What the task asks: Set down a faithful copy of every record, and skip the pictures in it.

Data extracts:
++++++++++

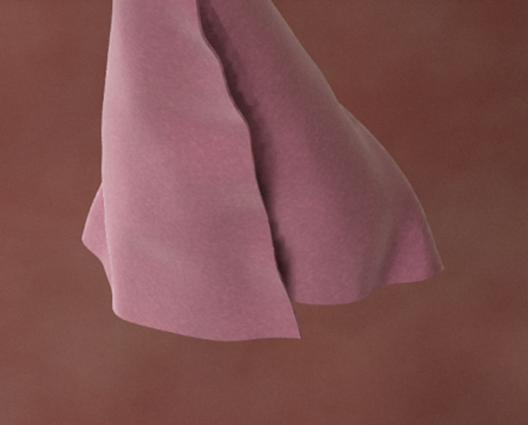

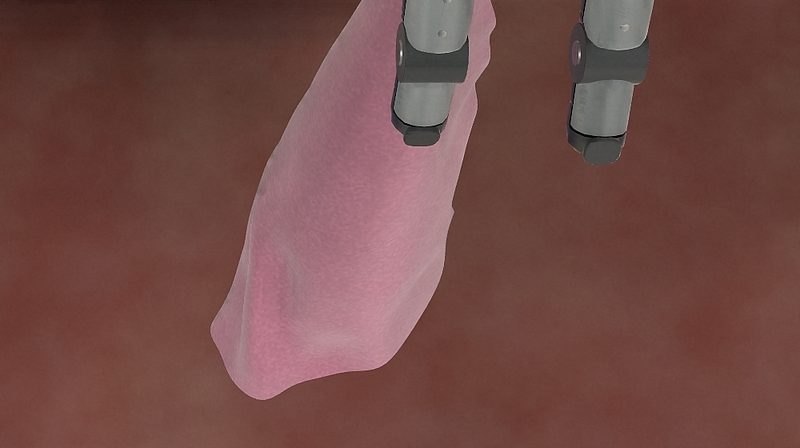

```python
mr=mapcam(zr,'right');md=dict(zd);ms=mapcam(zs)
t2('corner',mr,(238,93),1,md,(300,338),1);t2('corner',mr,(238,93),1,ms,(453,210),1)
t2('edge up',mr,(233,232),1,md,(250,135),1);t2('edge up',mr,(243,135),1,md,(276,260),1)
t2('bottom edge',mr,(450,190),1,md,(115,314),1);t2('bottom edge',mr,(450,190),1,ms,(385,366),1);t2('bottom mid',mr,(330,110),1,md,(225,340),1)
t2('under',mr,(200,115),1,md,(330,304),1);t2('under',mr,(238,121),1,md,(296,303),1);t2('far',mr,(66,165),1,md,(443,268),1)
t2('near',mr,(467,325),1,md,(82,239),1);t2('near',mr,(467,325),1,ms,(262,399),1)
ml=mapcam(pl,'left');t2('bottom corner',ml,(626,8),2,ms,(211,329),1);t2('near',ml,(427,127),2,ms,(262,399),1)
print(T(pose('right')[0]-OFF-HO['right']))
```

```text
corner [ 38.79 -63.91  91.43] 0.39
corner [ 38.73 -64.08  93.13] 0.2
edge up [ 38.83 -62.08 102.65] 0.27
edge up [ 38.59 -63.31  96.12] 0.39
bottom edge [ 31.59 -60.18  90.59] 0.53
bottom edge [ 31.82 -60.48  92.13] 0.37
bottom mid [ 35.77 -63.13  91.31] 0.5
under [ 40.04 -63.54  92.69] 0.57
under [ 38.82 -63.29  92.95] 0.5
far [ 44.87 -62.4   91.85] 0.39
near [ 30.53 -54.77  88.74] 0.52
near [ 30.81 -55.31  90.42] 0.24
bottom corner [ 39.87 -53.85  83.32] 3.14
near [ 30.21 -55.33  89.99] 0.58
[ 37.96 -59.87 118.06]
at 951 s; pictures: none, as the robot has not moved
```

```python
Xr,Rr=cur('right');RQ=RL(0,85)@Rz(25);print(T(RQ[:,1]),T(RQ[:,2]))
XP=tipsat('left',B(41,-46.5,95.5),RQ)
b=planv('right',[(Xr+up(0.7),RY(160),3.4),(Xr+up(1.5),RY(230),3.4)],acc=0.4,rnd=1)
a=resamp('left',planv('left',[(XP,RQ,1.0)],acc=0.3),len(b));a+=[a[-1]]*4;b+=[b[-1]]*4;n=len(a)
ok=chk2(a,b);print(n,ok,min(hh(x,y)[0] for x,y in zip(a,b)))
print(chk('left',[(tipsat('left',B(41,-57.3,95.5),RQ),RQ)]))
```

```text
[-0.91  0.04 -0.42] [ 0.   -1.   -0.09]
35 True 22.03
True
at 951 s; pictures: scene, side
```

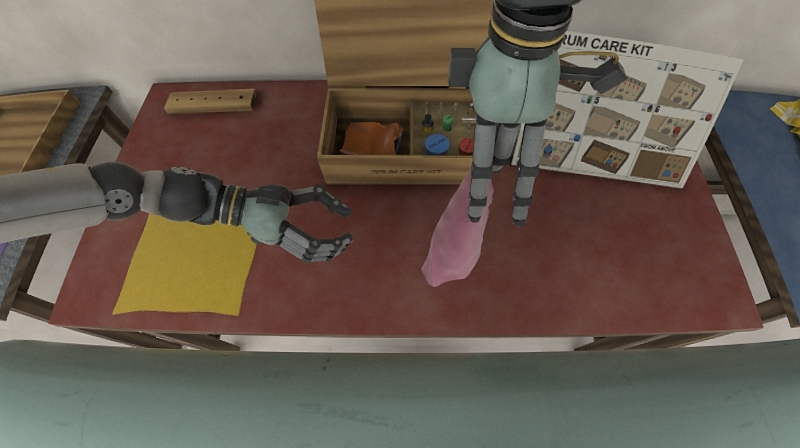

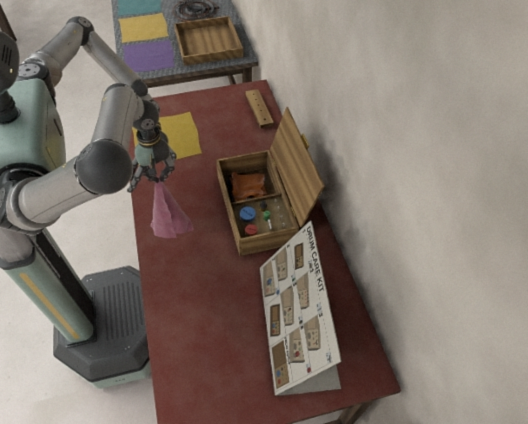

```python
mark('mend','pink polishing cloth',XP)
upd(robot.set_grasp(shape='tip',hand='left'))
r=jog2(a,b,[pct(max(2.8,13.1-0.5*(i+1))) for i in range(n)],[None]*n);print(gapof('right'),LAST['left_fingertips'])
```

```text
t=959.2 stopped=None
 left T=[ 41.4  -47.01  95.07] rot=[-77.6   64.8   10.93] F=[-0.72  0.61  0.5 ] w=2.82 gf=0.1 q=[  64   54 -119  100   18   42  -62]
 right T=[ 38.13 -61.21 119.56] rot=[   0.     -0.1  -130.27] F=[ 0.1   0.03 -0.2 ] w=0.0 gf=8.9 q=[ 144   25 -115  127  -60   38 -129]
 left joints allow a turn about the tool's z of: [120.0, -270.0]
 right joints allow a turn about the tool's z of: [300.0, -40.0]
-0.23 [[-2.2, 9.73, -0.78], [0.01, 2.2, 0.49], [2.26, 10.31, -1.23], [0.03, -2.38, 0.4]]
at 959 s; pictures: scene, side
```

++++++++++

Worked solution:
```python
mr=mapcam(zr,'right');md=dict(zd);ms=mapcam(zs)
t2('corner',mr,(238,93),1,md,(300,338),1);t2('corner',mr,(238,93),1,ms,(453,210),1)
t2('edge up',mr,(233,232),1,md,(250,135),1);t2('edge up',mr,(243,135),1,md,(276,260),1)
t2('bottom edge',mr,(450,190),1,md,(115,314),1);t2('bottom edge',mr,(450,190),1,ms,(385,366),1);t2('bottom mid',mr,(330,110),1,md,(225,340),1)
t2('under',mr,(200,115),1,md,(330,304),1);t2('under',mr,(238,121),1,md,(296,303),1);t2('far',mr,(66,165),1,md,(443,268),1)
t2('near',mr,(467,325),1,md,(82,239),1);t2('near',mr,(467,325),1,ms,(262,399),1)
ml=mapcam(pl,'left');t2('bottom corner',ml,(626,8),2,ms,(211,329),1);t2('near',ml,(427,127),2,ms,(262,399),1)
print(T(pose('right')[0]-OFF-HO['right']))
```

```text
corner [ 38.79 -63.91  91.43] 0.39
corner [ 38.73 -64.08  93.13] 0.2
edge up [ 38.83 -62.08 102.65] 0.27
edge up [ 38.59 -63.31  96.12] 0.39
bottom edge [ 31.59 -60.18  90.59] 0.53
bottom edge [ 31.82 -60.48  92.13] 0.37
bottom mid [ 35.77 -63.13  91.31] 0.5
under [ 40.04 -63.54  92.69] 0.57
under [ 38.82 -63.29  92.95] 0.5
far [ 44.87 -62.4   91.85] 0.39
near [ 30.53 -54.77  88.74] 0.52
near [ 30.81 -55.31  90.42] 0.24
bottom corner [ 39.87 -53.85  83.32] 3.14
near [ 30.21 -55.33  89.99] 0.58
[ 37.96 -59.87 118.06]
at 951 s; pictures: none, as the robot has not moved
```

```python
Xr,Rr=cur('right');RQ=RL(0,85)@Rz(25);print(T(RQ[:,1]),T(RQ[:,2]))
XP=tipsat('left',B(41,-46.5,95.5),RQ)
b=planv('right',[(Xr+up(0.7),RY(160),3.4),(Xr+up(1.5),RY(230),3.4)],acc=0.4,rnd=1)
a=resamp('left',planv('left',[(XP,RQ,1.0)],acc=0.3),len(b));a+=[a[-1]]*4;b+=[b[-1]]*4;n=len(a)
ok=chk2(a,b);print(n,ok,min(hh(x,y)[0] for x,y in zip(a,b)))
print(chk('left',[(tipsat('left',B(41,-57.3,95.5),RQ),RQ)]))
```

```text
[-0.91  0.04 -0.42] [ 0.   -1.   -0.09]
35 True 22.03
True
at 951 s; pictures: scene, side
```



```python
mark('mend','pink polishing cloth',XP)
upd(robot.set_grasp(shape='tip',hand='left'))
r=jog2(a,b,[pct(max(2.8,13.1-0.5*(i+1))) for i in range(n)],[None]*n);print(gapof('right'),LAST['left_fingertips'])
```

```text
t=959.2 stopped=None
 left T=[ 41.4  -47.01  95.07] rot=[-77.6   64.8   10.93] F=[-0.72  0.61  0.5 ] w=2.82 gf=0.1 q=[  64   54 -119  100   18   42  -62]
 right T=[ 38.13 -61.21 119.56] rot=[   0.     -0.1  -130.27] F=[ 0.1   0.03 -0.2 ] w=0.0 gf=8.9 q=[ 144   25 -115  127  -60   38 -129]
 left joints allow a turn about the tool's z of: [120.0, -270.0]
 right joints allow a turn about the tool's z of: [300.0, -40.0]
-0.23 [[-2.2, 9.73, -0.78], [0.01, 2.2, 0.49], [2.26, 10.31, -1.23], [0.03, -2.38, 0.4]]
at 959 s; pictures: scene, side
```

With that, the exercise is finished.